Q ご夫婦一緒にお芝居の仕事をしておられることのプラス面とマイナス面は?

えーっそれ聞きますか?同業者ですから、家でもお稽古でも24時間一緒で、疲れるとつまらないことでけんかになります。意見が一致しているときはいいのだけれど、意見が分かれた時は、ものすごい討論になるので、芝居の話は稽古場でみんなの前で等しく一緒に言い合って家に持ち帰らないようにしようというルールを作ったんです。台詞をおぼえる時期も一緒なので、二人とも声を出して覚えるのですごくうるさい。うちはリビングが一つしかないので先に取った方が勝ち。後の人は寝室で。二人でブツブツブツブツ台詞を言っています。
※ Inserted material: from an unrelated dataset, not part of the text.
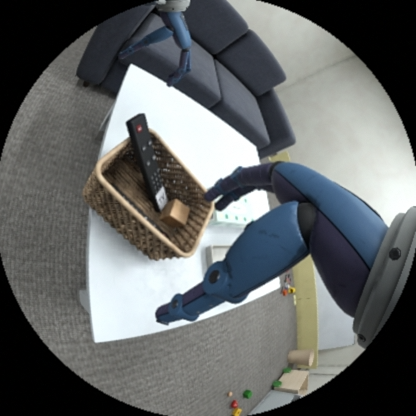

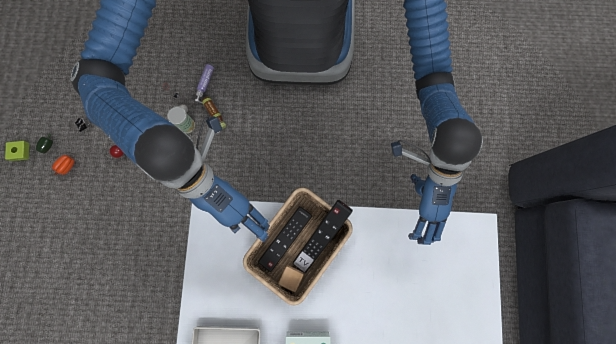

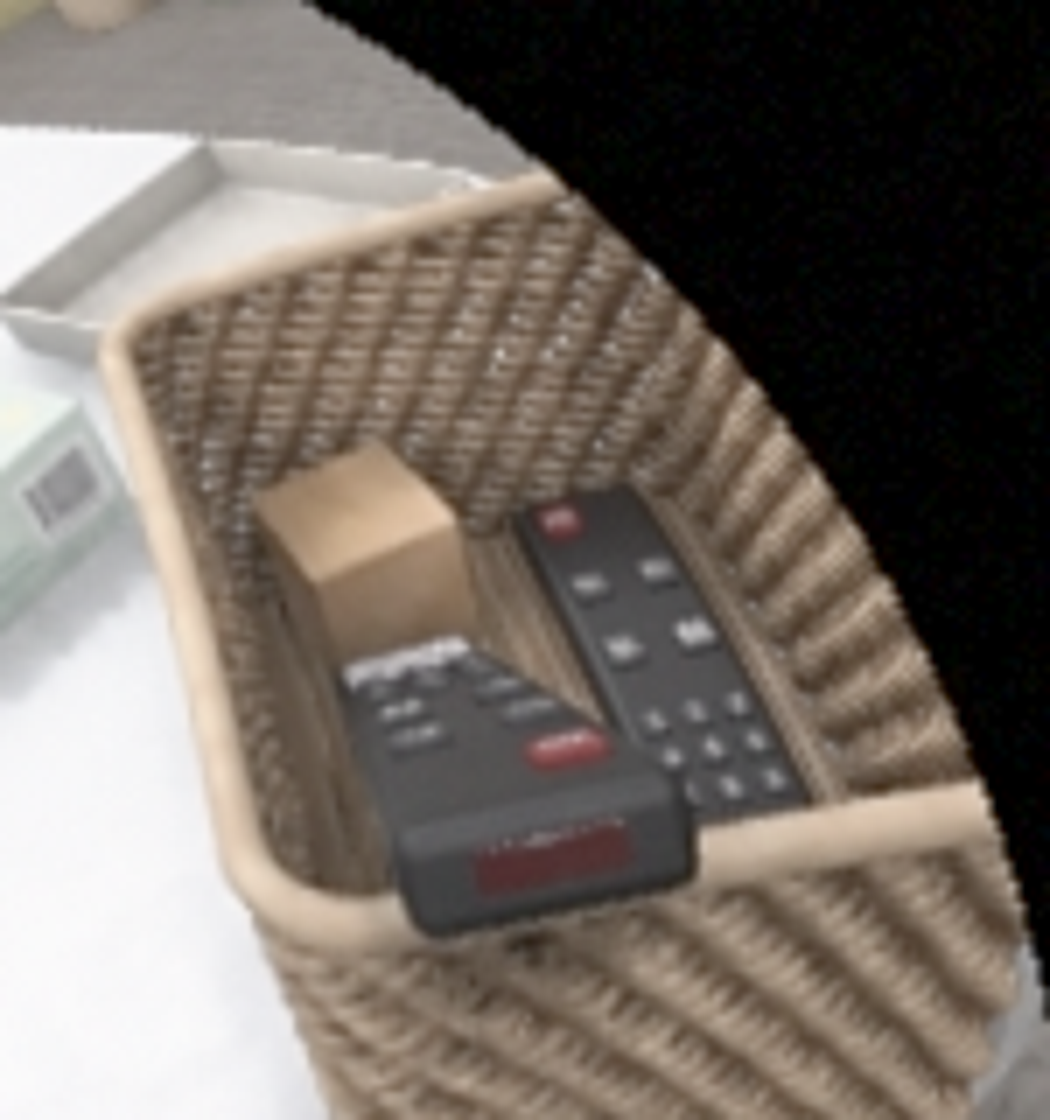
お互い役者だから仕方ないですけれどね。

Q 大切にしている言葉は?

 言葉ではないのですが、自分の言葉で考えて話せる人間になりたいと思っています。もちろんいいお芝居や映画や小説から教えてもらってはいるのですけれど、最終的には自分の言葉で話せる人間になりたい。ちょっと難しく漠然としているのですが、今の政治のこととか、私も今更ながらお恥ずかしいのですが、日本の歴史も近代史も勉強不足だったなあって。広島に行けば資料館に行ったりしますが、自分からすすんで読んでみようとしなかったとを反省し最近勉強を始めました。今の世界のことや難民の問題なんかも、日本にいると気づかないことが多いのですが、そういうことは地続きなのだなあと最近気づいたんですね。どんなことも繋がっていないものは一つもない、歴史も何もかも関係しているのに、若い時には気づかなくて最近ようやく気づきはじめました。井上ひさしさんとか永井愛さんとかすごい作家で憧れますね。小さいことでも自分の言葉で考えて行動することができたらいいなあって思います。

Q 役者として、コンディションを整えるためにしていること、気をつけていることは?

身体をいつも動かせるようにしておかなければと思っています。今年52歳ですが、年を取れば取るほど体を動かすことは大事だと思っていて、今はヨガにはまっています。ヨガはいいですよ。痛いことをせず続けている間に体が柔らかくなってきました。ヨガの呼吸法は精神的にも落ち着き、腹筋背筋も付き、集中力が高まると思いますね。B作さんにも勧めているのですが、男性はあまりヨガをしませんね。

Q ひこね演劇鑑賞会へのメッセージ

 ひこねには3回も呼んでいただいて嬉しく思っています。今回は永井愛さんの作品で、硬質なテーマの喜劇ですが、気に入っていただけると思います。また、2017年、三谷幸喜さんの作品「田茂神家の一族」で楽しんでいただけると思います。